D’emblée, l’exergue, qui est une définition du gokan, nous interpelle.
Gokan (lit. «livre relié») : type de livres illustrés d’ukiyo-e (estampes), extrêmement populaires au XIXè siècle et qui s’inspirent pour la plupart des histoires de vendettas du théâtre kabuki.
Nous sommes intrigués, car cette description rappelle fortement celle du pulp, ce genre de magazines imprimés sur du papier de mauvaise qualité et qui publiaient essentiellement des histoires populaires de romances, de fantastique, de science fiction et de détectives, dont Quentin Tarantino s’est inspiré pour son deuxième film, chef d’œuvre et Palme d’Or à Cannes en 1994.
La suite ne mettra pas longtemps à nous confirmer que le premier roman de Diniz Galhos est bel et bien nourri aux références tarantiniennes – de Pulp Fiction à Reservoir Dogs – en particulier et à la pop culture – Takeshi Kitano et les films de yakusas, Hitchock, John Carpenter et Ridley Scott, Sergio Leone et les westerns – en général.
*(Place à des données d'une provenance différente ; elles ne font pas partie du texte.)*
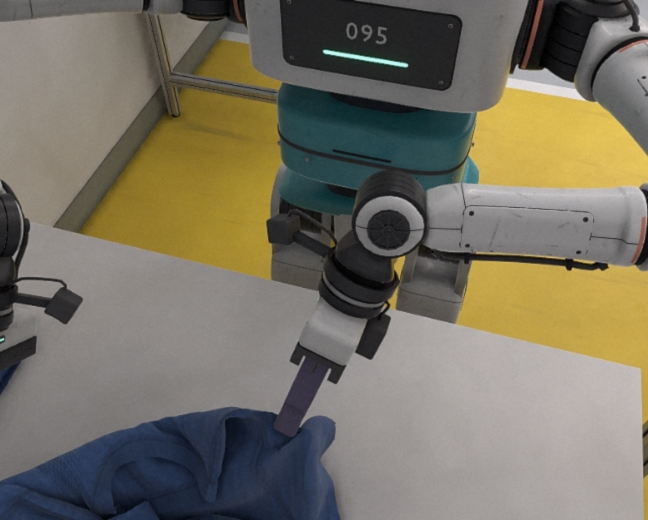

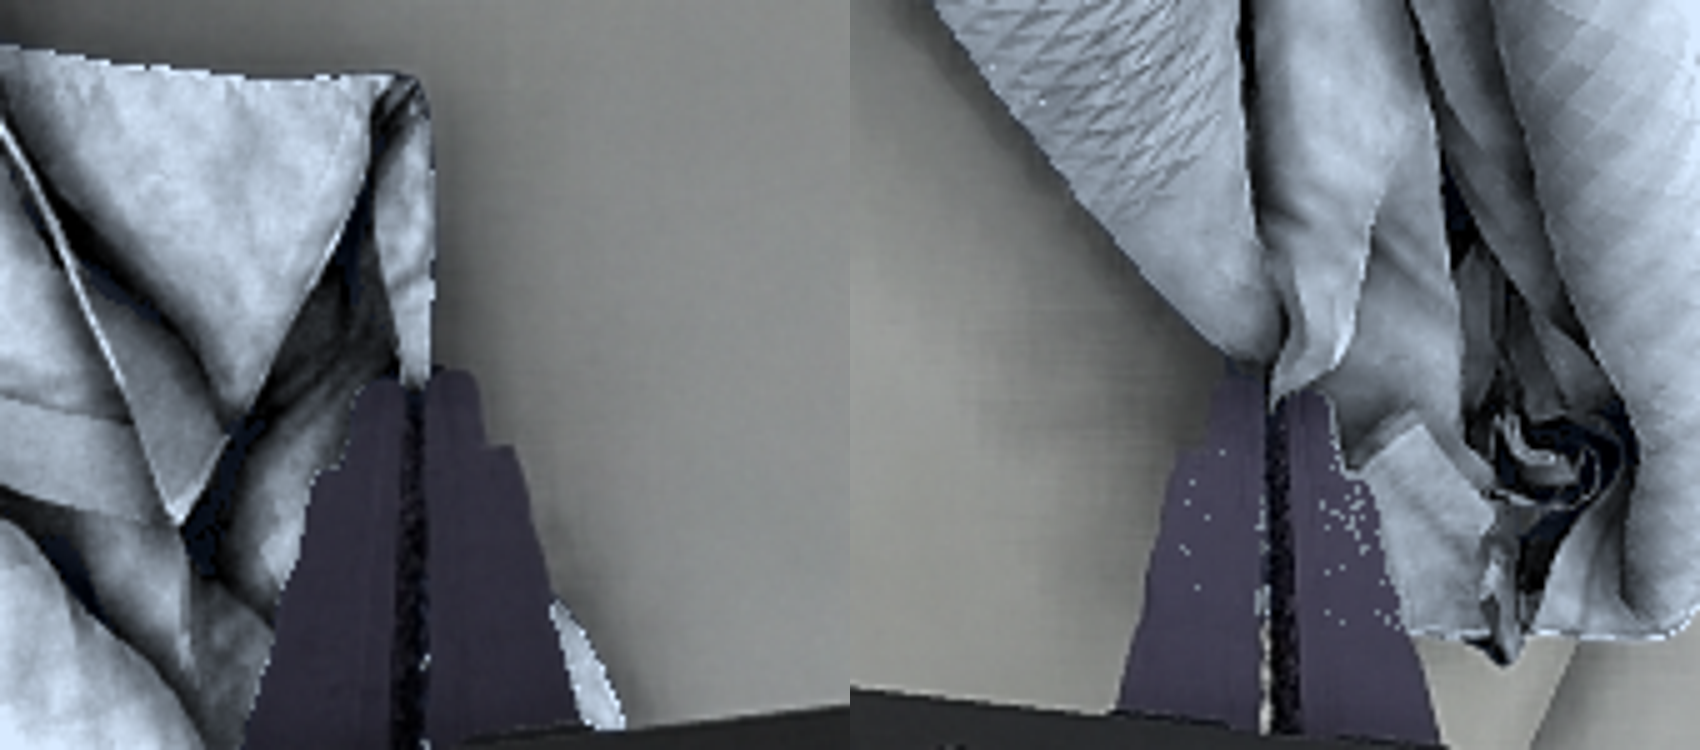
Le spectateur pour qui ces citations sont signifiantes saura s’en régaler et goûtera à l’exercice ludique de repérer ici, telle ligne de dialogue (« Oups, pardon de t’avoir coupé la parole. Tu disais ? Oh, tu avais fini ? »), là, telle structure narrative, tel motif (le mexican stand off) ou tel nom de personnage (Mr Brown, George Kaplan) empruntés à tout un pan de la culture bis voire au cinéma dit de patrimoine.
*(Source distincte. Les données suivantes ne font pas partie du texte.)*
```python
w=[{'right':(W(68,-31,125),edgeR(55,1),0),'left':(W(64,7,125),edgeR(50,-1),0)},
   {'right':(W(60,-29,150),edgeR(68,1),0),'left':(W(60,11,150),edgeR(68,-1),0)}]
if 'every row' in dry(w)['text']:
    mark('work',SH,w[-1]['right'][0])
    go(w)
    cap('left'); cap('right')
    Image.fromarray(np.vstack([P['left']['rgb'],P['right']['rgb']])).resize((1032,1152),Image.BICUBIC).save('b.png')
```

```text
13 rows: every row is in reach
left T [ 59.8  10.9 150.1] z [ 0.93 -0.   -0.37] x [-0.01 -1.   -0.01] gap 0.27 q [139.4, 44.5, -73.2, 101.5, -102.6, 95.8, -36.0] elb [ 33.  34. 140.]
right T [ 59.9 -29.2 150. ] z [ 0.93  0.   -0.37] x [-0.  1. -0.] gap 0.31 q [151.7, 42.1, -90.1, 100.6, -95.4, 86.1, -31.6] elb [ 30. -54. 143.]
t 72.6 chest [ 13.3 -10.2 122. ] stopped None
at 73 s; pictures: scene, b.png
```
Mais Gokan ne doit pas son plaisir de lecture qu’à un strict jeu de références qui flattera les lecteurs les plus familiers de ces univers. Diniz Galhos manifeste aussi un réel talent de dialoguiste absolument savoureux, maîtrise parfaitement la structure narrative éclatée et dispose d’une science très précise de la caractérisation des personnages.
On croise ainsi dans Gokan un tueur américain à la gâchette facile, une garagiste au caractère bien trempé capable de décimer trois violeurs potentiels sans coup férir, son père – ancien béret vert mêlé à une histoire de règlement de comptes -, des yakusas dépassés par les événements, un conseiller en golf chargé par de riches fétichistes de ramener des objets cultes (ici, une bouteille de saké appartenant à Quentin Tarantino), des histoires de fantômes, une mallette diplomatique remplie de billets de banque, des WC récalcitrants et, au milieu de tout cela, un universitaire français venu à Tokyo donner une conférence sur Zola.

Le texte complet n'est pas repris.